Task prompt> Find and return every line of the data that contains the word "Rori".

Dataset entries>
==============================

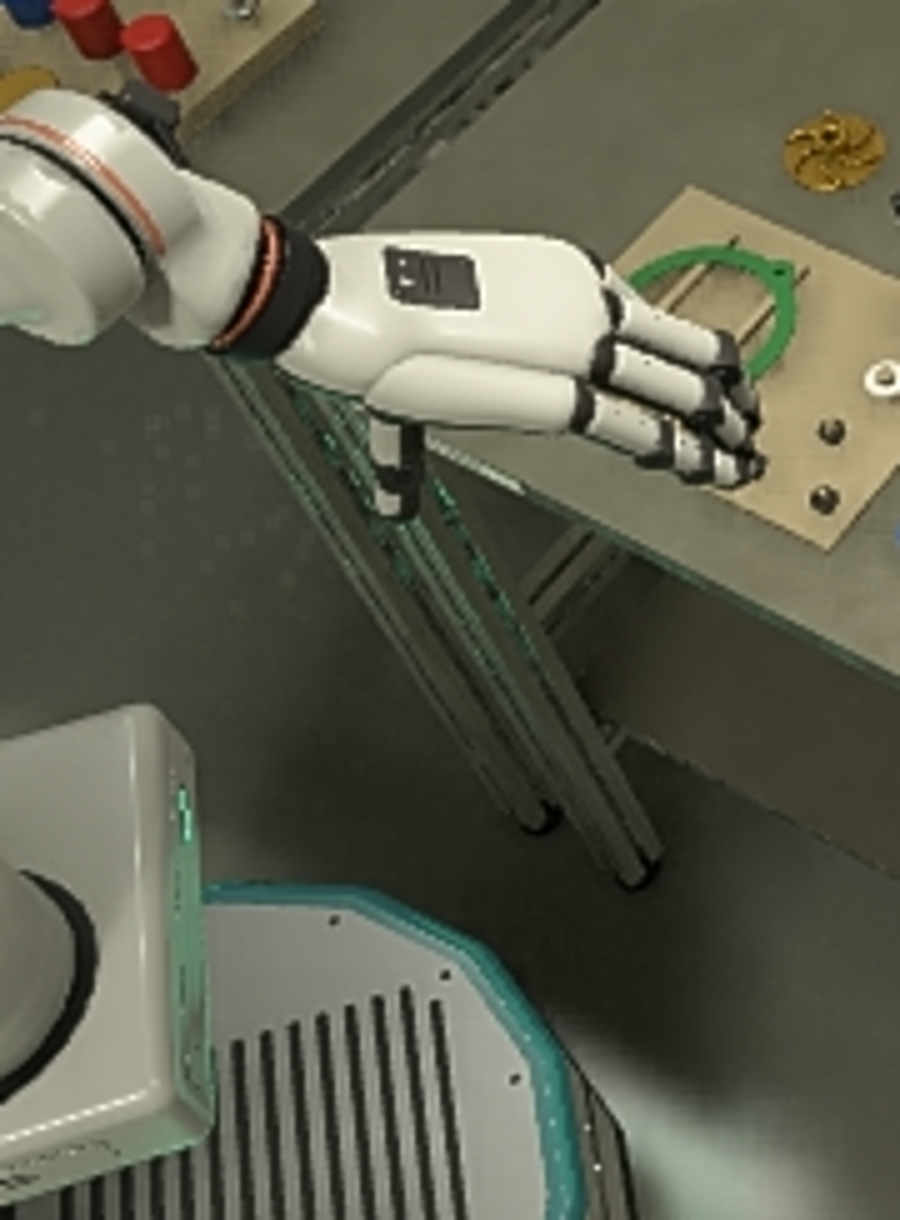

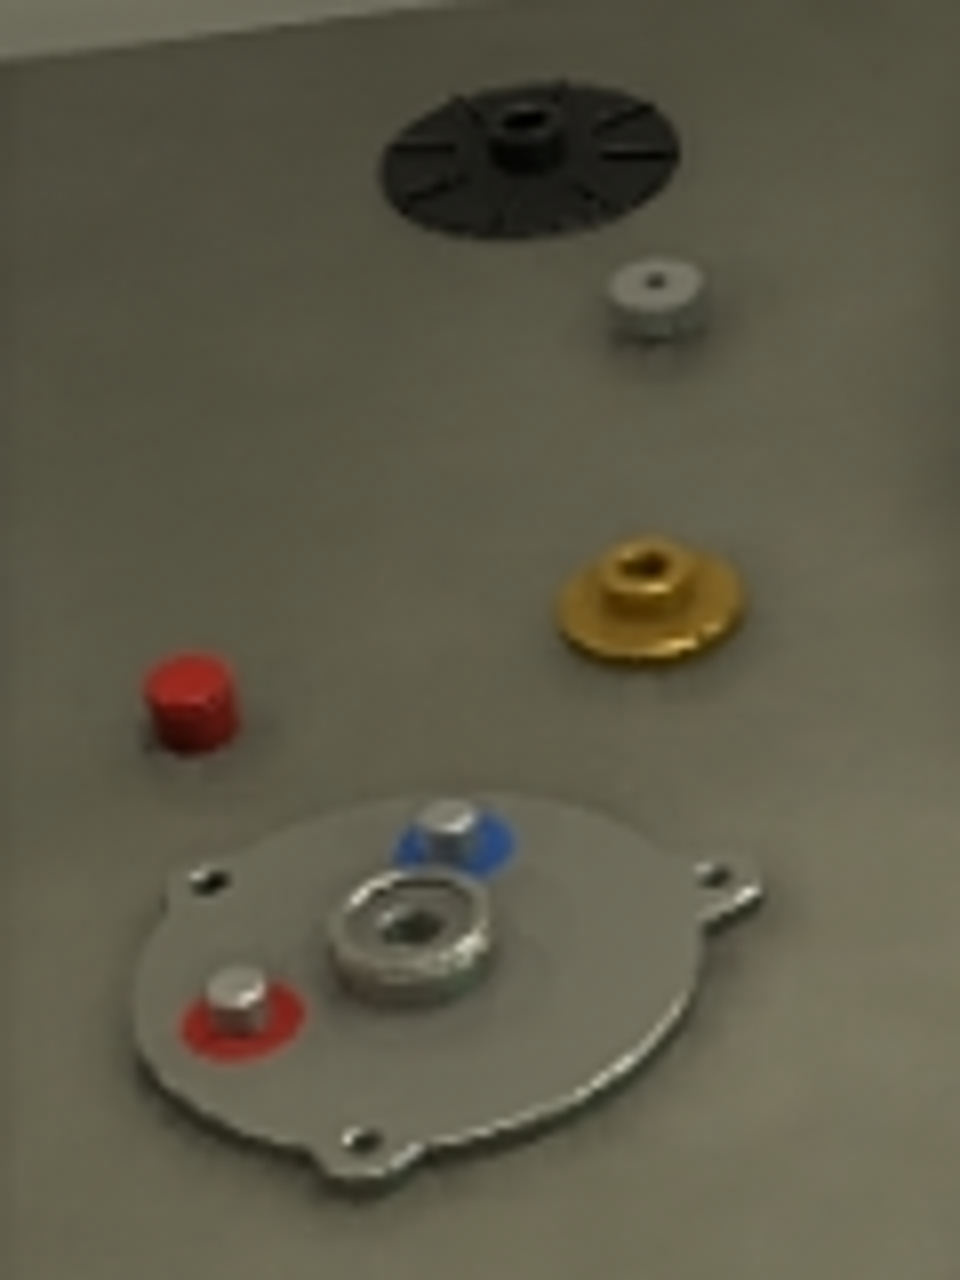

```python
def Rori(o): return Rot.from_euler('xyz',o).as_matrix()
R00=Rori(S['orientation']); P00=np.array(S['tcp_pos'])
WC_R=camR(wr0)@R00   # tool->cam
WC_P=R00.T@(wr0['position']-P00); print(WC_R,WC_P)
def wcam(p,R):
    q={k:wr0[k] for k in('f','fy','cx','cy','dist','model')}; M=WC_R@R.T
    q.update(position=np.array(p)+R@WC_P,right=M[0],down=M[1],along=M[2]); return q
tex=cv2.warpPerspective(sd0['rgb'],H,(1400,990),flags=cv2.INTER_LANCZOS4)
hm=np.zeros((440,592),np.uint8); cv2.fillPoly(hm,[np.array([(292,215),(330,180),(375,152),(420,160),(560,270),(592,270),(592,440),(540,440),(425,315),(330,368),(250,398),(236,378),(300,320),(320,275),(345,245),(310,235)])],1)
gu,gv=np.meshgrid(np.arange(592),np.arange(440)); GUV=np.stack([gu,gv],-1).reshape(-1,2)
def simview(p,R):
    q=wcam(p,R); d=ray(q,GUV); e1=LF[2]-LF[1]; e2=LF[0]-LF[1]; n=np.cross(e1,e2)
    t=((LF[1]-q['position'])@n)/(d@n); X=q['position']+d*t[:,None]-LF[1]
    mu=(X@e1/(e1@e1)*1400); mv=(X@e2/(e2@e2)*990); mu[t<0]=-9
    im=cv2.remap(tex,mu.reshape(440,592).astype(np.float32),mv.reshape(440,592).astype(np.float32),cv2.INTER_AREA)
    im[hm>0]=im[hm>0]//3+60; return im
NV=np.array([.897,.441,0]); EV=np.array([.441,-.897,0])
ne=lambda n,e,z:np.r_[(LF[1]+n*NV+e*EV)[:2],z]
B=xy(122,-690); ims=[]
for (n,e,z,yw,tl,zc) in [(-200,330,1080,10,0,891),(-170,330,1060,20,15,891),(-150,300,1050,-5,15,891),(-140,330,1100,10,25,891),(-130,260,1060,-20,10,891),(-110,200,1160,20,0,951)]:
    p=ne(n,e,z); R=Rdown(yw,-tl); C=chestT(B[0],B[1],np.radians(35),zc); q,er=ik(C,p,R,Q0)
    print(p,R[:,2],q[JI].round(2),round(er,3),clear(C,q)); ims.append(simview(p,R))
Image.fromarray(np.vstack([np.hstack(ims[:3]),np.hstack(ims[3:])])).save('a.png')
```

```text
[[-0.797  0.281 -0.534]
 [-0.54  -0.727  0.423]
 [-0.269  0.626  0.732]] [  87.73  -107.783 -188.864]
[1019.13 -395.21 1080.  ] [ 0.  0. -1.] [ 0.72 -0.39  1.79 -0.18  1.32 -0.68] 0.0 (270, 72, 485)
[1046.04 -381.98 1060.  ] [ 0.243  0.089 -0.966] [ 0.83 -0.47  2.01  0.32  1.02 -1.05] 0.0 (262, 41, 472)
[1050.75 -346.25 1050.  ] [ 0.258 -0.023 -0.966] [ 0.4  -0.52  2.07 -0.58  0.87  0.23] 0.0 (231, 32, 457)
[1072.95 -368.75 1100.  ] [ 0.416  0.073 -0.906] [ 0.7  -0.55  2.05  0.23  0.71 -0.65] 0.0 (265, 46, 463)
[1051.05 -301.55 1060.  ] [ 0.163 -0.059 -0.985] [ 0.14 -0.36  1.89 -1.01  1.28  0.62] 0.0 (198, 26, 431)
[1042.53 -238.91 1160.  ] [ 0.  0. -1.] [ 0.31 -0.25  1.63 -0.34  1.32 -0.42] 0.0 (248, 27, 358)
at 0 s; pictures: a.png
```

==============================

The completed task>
def Rori(o): return Rot.from_euler('xyz',o).as_matrix()
R00=Rori(S['orientation']); P00=np.array(S['tcp_pos'])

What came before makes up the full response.